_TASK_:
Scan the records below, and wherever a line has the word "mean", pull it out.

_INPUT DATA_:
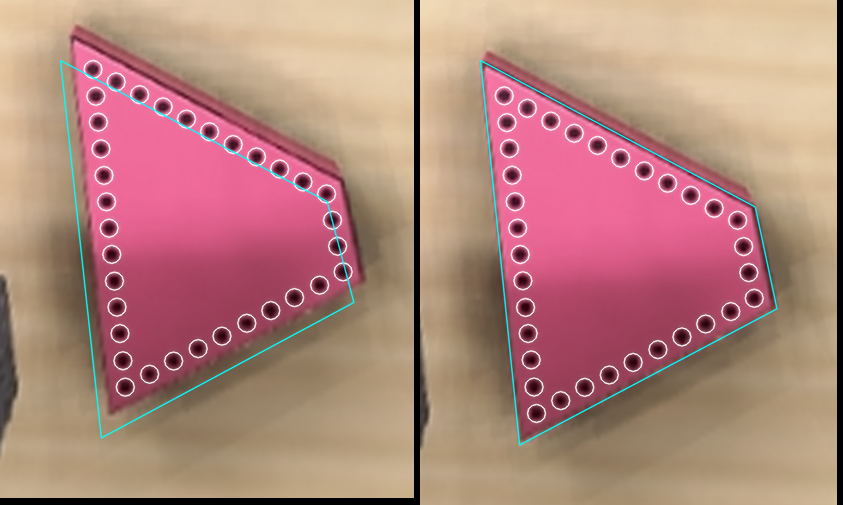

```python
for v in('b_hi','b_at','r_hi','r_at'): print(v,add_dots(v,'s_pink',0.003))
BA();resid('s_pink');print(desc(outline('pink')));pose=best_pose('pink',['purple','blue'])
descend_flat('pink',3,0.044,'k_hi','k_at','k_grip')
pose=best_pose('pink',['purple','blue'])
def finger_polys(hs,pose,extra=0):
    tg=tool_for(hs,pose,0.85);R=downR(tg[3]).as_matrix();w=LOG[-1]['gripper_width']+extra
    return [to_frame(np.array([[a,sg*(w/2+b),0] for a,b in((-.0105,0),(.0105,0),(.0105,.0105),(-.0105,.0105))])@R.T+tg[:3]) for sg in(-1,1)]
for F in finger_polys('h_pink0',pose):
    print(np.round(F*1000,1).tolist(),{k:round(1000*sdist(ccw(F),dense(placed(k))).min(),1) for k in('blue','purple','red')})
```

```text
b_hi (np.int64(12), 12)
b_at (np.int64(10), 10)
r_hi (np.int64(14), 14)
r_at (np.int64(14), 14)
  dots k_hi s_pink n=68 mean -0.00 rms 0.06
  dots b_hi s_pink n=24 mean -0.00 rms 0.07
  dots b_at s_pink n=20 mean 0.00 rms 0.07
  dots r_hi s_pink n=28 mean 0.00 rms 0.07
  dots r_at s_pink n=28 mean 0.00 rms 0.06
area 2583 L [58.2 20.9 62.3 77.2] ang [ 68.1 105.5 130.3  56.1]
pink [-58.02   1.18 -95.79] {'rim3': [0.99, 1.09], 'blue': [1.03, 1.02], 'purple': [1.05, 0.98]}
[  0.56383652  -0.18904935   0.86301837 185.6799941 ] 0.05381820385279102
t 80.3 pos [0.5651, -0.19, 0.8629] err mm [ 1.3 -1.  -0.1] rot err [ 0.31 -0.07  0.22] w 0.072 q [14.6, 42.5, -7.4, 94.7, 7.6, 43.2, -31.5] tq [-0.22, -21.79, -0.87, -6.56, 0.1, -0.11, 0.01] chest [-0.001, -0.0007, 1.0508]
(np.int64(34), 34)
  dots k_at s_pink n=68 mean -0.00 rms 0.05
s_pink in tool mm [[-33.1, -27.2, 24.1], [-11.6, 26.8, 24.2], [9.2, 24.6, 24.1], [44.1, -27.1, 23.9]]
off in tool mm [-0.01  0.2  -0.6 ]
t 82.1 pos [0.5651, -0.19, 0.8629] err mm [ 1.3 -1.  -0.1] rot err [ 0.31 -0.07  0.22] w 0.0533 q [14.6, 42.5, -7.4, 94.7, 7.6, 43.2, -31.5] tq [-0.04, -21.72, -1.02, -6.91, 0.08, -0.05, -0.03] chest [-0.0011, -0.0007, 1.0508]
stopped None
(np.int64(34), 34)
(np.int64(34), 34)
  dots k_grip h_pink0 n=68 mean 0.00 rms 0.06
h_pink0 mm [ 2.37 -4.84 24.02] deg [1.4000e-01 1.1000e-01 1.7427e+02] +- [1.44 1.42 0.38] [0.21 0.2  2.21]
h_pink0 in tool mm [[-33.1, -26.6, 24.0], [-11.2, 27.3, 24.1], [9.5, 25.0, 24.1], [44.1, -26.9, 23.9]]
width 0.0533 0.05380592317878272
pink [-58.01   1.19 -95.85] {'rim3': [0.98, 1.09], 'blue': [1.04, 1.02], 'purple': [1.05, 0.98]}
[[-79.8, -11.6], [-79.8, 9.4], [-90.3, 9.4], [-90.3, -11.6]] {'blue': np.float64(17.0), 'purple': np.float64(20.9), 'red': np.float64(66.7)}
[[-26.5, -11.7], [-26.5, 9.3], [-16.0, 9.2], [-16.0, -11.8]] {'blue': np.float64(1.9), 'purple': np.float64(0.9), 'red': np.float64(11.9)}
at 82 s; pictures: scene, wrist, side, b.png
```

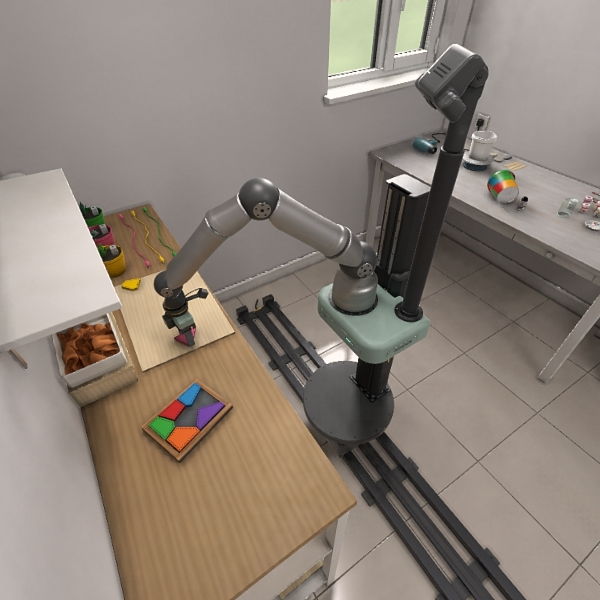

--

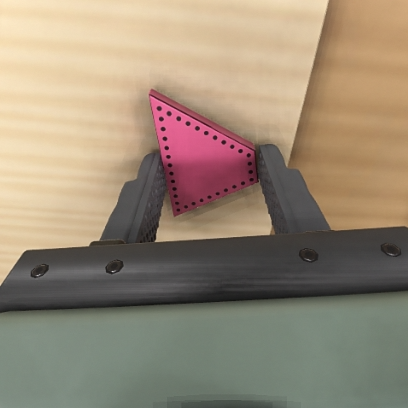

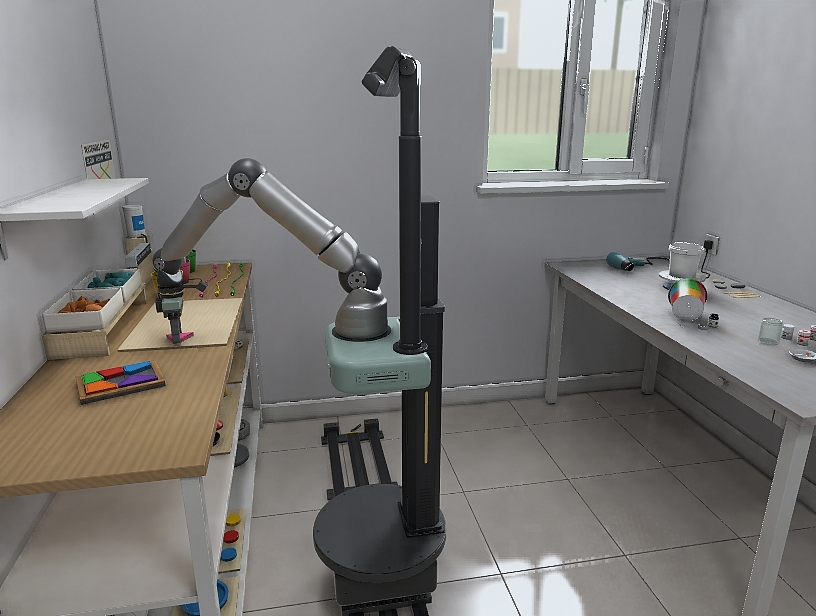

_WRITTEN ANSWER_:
  dots k_hi s_pink n=68 mean -0.00 rms 0.06
  dots b_hi s_pink n=24 mean -0.00 rms 0.07
  dots b_at s_pink n=20 mean 0.00 rms 0.07
  dots r_hi s_pink n=28 mean 0.00 rms 0.07
  dots r_at s_pink n=28 mean 0.00 rms 0.06
  dots k_at s_pink n=68 mean -0.00 rms 0.05
  dots k_grip h_pink0 n=68 mean 0.00 rms 0.06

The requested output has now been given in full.